My mother shook her head, as if to say, Of course, of course. Anytime someone tells you they don’t want what you have given them, no matter how small, it feels like a long pinch.
Jolene and I went upstairs to the kitchen. It was Jolene’s teatime. Every day her mother made her something: cheese on toast, beans on toast, something hot. There was a loaf of brown bread on the counter. I cut two pieces of bread, buttered them, and put them on a tray with a jar of Marmite and a bottle of
fizzy lemonade.
I put the food on a tray and carried it into my bedroom. Jolene sat on the bed, eating bread and Marmite and sipping her drink. I wasn’t hungry. I walked around my room looking at my things. I had eight miniature china animals lined up on a thin wooden shelf nailed to the wall. It was my only collection. The other girls had collections in tins, stickers and things. Some had rosettes pinned to their walls: prize-blue, purple, white, and red ribbons. I thought they meant concentration and interest.
“Do you have any biscuits?” Jolene asked, looking up from the book.
I picked up the empty tray and carried it out of the room.

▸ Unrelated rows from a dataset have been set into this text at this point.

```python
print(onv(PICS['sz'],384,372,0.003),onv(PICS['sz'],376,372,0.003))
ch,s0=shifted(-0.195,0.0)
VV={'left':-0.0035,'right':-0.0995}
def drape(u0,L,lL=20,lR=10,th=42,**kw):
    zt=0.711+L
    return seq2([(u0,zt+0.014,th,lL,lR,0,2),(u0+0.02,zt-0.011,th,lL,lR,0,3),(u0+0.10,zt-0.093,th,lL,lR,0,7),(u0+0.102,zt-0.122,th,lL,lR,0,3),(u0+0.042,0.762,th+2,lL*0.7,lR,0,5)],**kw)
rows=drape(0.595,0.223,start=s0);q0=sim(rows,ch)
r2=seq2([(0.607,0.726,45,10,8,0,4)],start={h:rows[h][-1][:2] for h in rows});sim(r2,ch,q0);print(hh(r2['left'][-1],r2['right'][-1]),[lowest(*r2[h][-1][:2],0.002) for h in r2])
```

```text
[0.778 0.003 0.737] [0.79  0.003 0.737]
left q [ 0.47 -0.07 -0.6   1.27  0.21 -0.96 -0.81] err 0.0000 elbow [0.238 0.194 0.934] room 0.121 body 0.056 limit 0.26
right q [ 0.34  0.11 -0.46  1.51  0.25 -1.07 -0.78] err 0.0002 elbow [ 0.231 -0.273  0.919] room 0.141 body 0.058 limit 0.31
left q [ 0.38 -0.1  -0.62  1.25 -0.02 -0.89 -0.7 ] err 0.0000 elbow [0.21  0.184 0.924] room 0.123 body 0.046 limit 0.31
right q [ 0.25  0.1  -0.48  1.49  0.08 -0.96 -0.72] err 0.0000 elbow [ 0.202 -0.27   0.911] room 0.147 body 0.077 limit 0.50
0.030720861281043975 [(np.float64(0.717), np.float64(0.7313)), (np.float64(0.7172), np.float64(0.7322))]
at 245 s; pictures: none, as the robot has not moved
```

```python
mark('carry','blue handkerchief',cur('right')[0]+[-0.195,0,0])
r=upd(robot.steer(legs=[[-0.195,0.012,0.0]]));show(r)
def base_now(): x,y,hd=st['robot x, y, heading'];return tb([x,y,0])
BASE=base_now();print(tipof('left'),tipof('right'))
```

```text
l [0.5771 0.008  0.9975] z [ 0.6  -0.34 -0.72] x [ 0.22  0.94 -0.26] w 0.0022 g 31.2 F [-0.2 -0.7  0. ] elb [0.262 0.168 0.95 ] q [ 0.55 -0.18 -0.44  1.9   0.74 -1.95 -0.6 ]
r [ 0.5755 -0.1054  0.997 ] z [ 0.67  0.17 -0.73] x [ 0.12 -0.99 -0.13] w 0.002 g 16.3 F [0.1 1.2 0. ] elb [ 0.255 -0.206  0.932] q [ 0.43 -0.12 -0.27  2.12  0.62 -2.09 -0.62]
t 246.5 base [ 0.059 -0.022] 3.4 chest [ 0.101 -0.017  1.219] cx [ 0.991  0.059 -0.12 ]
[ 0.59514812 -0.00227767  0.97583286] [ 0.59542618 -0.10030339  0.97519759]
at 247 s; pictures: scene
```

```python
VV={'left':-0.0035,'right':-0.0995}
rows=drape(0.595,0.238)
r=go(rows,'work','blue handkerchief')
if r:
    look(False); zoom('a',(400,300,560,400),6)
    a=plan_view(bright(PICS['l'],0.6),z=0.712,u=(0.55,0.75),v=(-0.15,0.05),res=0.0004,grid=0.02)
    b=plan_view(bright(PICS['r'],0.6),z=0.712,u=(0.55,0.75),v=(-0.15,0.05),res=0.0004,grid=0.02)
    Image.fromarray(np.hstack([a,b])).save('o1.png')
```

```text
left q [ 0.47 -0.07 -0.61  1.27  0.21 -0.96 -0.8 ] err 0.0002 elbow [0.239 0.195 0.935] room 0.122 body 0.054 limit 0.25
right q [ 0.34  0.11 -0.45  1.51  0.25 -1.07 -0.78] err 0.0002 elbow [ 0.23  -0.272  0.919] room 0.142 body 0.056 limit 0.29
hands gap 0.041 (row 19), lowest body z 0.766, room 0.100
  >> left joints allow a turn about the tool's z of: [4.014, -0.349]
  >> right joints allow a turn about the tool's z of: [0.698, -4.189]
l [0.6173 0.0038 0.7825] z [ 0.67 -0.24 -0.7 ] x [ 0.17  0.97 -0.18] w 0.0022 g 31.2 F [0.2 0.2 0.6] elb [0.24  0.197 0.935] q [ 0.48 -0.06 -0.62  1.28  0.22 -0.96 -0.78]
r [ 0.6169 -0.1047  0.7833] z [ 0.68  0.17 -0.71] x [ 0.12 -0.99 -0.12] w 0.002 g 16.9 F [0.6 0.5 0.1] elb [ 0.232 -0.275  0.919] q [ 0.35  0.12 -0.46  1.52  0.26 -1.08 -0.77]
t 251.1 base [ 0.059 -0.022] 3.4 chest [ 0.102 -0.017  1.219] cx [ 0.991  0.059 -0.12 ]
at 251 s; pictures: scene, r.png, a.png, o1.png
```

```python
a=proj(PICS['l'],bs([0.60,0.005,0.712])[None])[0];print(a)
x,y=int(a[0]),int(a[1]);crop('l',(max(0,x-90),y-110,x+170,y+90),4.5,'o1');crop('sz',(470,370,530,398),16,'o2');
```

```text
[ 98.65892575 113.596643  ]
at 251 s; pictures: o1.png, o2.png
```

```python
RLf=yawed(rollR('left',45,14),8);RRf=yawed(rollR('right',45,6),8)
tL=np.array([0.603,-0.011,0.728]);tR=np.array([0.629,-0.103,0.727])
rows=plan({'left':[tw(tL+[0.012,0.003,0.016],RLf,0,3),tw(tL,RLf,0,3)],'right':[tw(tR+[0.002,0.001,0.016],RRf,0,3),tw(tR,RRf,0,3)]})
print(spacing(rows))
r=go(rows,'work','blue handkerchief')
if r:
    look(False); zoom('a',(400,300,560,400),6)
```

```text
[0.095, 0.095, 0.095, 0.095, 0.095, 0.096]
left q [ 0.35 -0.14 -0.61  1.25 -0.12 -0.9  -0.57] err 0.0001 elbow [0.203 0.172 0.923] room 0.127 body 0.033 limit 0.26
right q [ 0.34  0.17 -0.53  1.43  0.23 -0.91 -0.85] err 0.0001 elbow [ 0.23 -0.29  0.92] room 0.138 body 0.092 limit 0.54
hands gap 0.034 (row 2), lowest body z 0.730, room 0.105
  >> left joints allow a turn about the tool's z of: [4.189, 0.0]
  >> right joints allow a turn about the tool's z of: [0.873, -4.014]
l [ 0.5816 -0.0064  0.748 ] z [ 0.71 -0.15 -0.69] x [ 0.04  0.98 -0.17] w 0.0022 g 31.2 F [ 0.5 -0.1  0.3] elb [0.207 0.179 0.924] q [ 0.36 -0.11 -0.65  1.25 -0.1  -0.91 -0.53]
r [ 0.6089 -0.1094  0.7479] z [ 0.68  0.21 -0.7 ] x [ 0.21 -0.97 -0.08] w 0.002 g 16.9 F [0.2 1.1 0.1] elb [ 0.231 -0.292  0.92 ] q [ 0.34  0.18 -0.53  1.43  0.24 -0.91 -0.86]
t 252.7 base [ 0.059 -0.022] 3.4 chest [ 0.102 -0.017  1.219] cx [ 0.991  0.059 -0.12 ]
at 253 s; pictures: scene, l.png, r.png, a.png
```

I could hear laughter coming from the kitchen.
“Oh, shush!” Annabel said as I walked in, putting her finger up to her lips. “Tiptoe, tiptoe! God forbid you disturb him.”
My mother was chopping up a plate of potatoes and vegetables for Eden’s supper, her face red from laughing.
“Shush. We’d better whisper,” my mother said, whispering. Eden sat in a chair next to Annabel. He was laughing too.
“We’d better whisper,” Eden said, imitating them.
My mother put the plate down in front of Eden.
“Oh, don’t chew so loudly, Eden. We don’t want to disturb Shakespeare downstairs,” Annabel said, and then they both started again, their shoulders shaking, cheeks turning red.
When they had calmed down, my mother took a deep breath. “Did he tell you what he’s writing?” she asked.
“He’s translating some old poems,” Annabel said, rolling her eyes.
“Poems?”
“I was all excited. I thought Anthony Burgess was going to show up!” Annabel said.
“I think he’s quite handsome.”
“Quite.”
“Patricia’s only staying for the weekend,” my mother said, but Annabel just looked at her.
I went back into my room with the biscuits and the radio. I had a picture of my father that he had given to me. He was sitting on the back of a motorcycle in white trousers, smoking a cigarette.